BETHESDA, MD. — The use of hormonal contraception is among the factors associated with increased viral shedding among women with genital herpes simplex virus type-2 infections, Sharon L. Hillier, Ph.D., said at a conference on vulvovaginal diseases.
Women who have recently been infected with HSV-2 and those with bacterial vaginosis (BV) have also been found to have greater viral shedding, said Dr. Hillier, director, reproductive infectious disease research, Magee-Womens Hospital, Pittsburgh. Shedding decreases over time after the primary episode.
Other women at risk for increased shedding include younger, pregnant, or the immunocompromised, and especially those who are HIV infected, she added.
The data on whether hormonal contraceptives are associated with increased shedding in this population have been mixed, she said, citing one study finding an association and two others, which found no such association.

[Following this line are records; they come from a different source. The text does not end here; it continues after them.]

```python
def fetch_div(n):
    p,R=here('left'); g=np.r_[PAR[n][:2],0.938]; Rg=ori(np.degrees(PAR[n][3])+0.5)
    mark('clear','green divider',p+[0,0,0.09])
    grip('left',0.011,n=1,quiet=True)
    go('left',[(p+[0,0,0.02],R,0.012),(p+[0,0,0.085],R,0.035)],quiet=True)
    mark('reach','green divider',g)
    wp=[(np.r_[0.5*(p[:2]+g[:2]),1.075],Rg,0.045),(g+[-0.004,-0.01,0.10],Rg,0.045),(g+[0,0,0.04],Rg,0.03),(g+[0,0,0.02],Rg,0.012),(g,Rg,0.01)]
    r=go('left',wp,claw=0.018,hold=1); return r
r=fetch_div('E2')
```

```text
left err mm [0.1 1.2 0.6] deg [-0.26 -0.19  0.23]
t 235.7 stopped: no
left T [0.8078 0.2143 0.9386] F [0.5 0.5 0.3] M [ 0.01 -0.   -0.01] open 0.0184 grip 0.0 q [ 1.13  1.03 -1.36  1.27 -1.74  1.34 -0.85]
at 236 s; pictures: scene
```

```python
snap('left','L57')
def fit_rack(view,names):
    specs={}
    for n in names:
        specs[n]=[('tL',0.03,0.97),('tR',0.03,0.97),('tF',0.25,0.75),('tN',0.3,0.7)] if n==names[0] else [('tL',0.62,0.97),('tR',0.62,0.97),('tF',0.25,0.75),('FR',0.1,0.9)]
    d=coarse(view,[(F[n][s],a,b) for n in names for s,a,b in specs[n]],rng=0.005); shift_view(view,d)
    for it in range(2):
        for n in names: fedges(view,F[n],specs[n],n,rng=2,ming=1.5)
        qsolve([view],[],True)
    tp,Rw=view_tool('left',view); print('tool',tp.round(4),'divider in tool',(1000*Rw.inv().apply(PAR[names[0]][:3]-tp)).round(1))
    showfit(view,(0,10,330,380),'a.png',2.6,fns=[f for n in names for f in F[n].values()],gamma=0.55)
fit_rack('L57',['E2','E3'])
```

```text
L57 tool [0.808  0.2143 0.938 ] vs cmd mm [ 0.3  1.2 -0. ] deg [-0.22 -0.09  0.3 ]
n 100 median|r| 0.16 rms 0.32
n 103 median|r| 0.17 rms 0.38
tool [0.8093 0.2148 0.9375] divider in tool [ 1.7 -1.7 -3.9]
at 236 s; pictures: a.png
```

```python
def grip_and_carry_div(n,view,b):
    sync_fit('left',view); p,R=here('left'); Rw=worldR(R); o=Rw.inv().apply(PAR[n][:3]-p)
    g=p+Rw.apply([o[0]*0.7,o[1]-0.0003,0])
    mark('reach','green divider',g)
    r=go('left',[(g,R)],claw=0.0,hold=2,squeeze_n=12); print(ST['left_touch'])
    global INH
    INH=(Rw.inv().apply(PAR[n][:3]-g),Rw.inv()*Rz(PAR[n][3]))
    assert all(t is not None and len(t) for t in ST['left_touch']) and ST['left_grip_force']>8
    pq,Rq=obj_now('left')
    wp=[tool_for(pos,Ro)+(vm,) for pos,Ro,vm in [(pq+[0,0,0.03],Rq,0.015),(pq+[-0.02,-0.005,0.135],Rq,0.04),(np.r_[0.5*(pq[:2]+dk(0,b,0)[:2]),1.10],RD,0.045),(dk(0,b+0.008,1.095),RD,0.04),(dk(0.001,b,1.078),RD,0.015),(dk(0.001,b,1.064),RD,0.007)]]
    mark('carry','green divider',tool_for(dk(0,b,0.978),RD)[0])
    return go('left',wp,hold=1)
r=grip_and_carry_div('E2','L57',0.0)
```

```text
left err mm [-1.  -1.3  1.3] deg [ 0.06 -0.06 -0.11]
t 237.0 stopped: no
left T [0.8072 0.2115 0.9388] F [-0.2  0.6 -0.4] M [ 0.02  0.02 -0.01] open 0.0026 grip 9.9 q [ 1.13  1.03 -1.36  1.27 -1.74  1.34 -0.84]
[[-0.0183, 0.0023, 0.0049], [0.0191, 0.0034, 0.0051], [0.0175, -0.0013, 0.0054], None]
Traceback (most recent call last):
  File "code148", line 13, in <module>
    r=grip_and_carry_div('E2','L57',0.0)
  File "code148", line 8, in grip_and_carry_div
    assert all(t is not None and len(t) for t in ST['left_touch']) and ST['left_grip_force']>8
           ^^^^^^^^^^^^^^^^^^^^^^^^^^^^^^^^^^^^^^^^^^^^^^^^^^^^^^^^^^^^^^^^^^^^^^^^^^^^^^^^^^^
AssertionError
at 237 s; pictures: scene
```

But a study published in May that followed 330 HSV-2 seropositive women at 4-month intervals for 1 year, for a total of 956 visits, found a twofold increased risk of shedding among hormonal contraceptive users. At each visit, vaginal swab specimens were collected and tested for BV, yeast, group B streptococcus, and HSV-2 DNA, according to Thomas L. Cherpes, M.D., and associates at the University of Pittsburgh (Clin. Infect. Dis. 2005;40:1422–8).
A total of 95% of the women did not know they had herpes, noted Dr. Hillier, one of the study's authors and professor of obstetrics, gynecology, and reproductive sciences and of molecular genetics and biochemistry at the university.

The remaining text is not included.